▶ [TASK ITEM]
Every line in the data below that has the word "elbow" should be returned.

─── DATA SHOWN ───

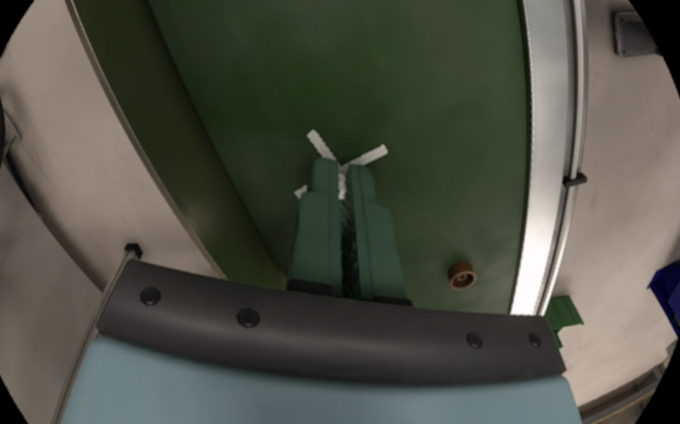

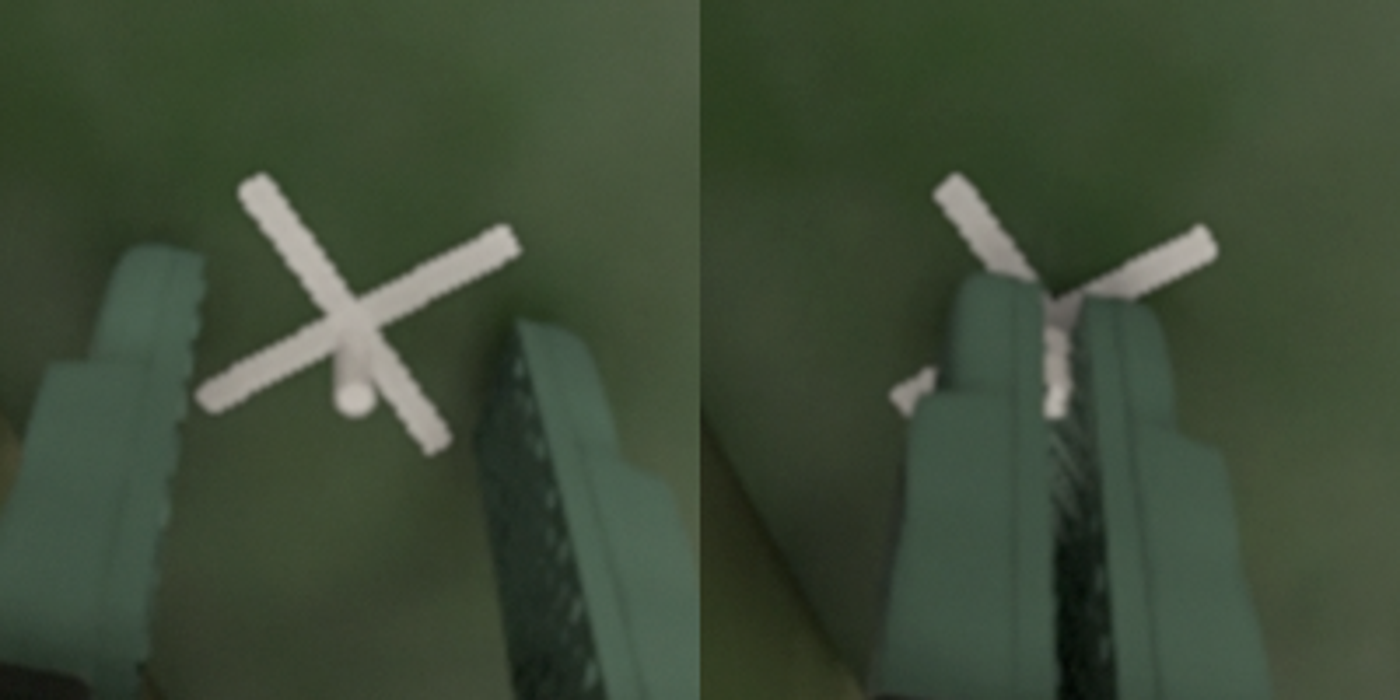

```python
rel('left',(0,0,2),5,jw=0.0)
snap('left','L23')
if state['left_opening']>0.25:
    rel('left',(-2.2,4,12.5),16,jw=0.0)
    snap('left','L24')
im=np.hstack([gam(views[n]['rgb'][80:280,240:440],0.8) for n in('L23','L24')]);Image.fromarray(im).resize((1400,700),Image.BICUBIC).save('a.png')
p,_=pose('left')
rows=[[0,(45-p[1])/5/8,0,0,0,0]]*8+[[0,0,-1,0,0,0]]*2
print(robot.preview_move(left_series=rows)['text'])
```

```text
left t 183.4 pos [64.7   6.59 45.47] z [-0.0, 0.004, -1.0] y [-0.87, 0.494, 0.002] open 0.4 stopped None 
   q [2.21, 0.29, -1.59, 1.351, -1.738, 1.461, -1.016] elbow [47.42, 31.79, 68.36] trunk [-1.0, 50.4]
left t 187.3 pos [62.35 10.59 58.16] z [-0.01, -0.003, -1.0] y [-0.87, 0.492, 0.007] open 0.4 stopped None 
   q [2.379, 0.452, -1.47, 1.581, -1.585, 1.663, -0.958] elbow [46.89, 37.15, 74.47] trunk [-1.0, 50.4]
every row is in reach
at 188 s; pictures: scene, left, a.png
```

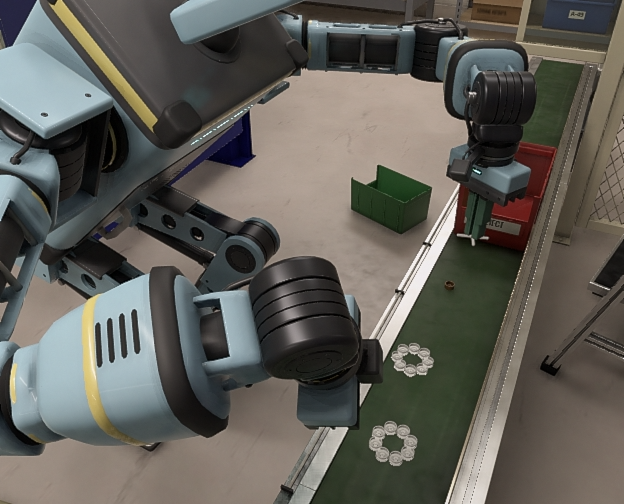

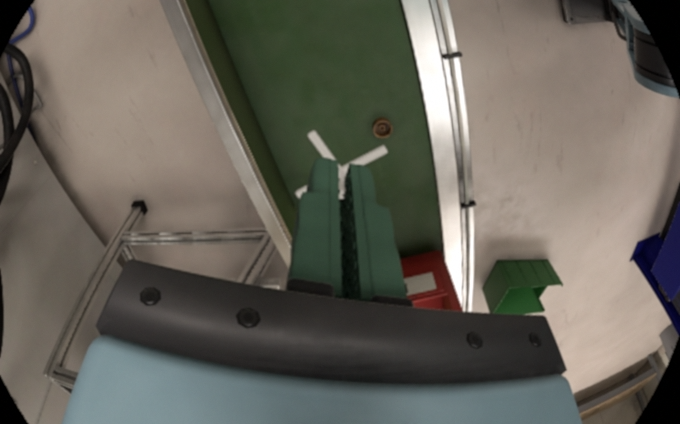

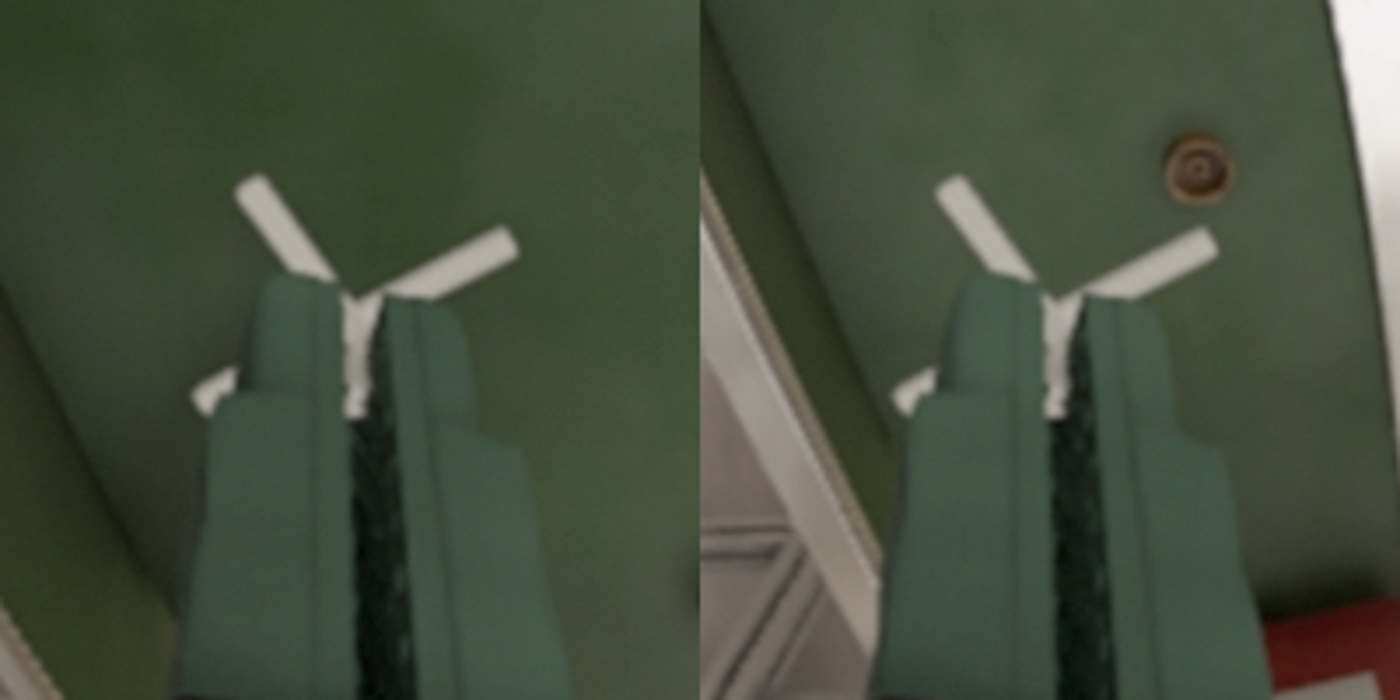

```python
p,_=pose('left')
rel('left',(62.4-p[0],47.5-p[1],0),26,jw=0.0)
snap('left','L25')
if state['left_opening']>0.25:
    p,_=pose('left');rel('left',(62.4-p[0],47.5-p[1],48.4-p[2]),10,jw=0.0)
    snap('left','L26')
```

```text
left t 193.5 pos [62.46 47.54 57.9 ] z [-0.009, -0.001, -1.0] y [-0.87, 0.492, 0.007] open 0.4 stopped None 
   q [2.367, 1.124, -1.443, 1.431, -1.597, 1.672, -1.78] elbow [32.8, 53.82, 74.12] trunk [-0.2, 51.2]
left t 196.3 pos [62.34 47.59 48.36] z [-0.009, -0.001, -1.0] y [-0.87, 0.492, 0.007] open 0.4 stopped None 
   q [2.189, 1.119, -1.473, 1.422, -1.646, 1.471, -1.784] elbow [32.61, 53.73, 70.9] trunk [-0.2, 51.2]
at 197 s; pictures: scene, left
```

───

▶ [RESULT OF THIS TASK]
   q [2.21, 0.29, -1.59, 1.351, -1.738, 1.461, -1.016] elbow [47.42, 31.79, 68.36] trunk [-1.0, 50.4]
   q [2.379, 0.452, -1.47, 1.581, -1.585, 1.663, -0.958] elbow [46.89, 37.15, 74.47] trunk [-1.0, 50.4]
   q [2.367, 1.124, -1.443, 1.431, -1.597, 1.672, -1.78] elbow [32.8, 53.82, 74.12] trunk [-0.2, 51.2]
   q [2.189, 1.119, -1.473, 1.422, -1.646, 1.471, -1.784] elbow [32.61, 53.73, 70.9] trunk [-0.2, 51.2]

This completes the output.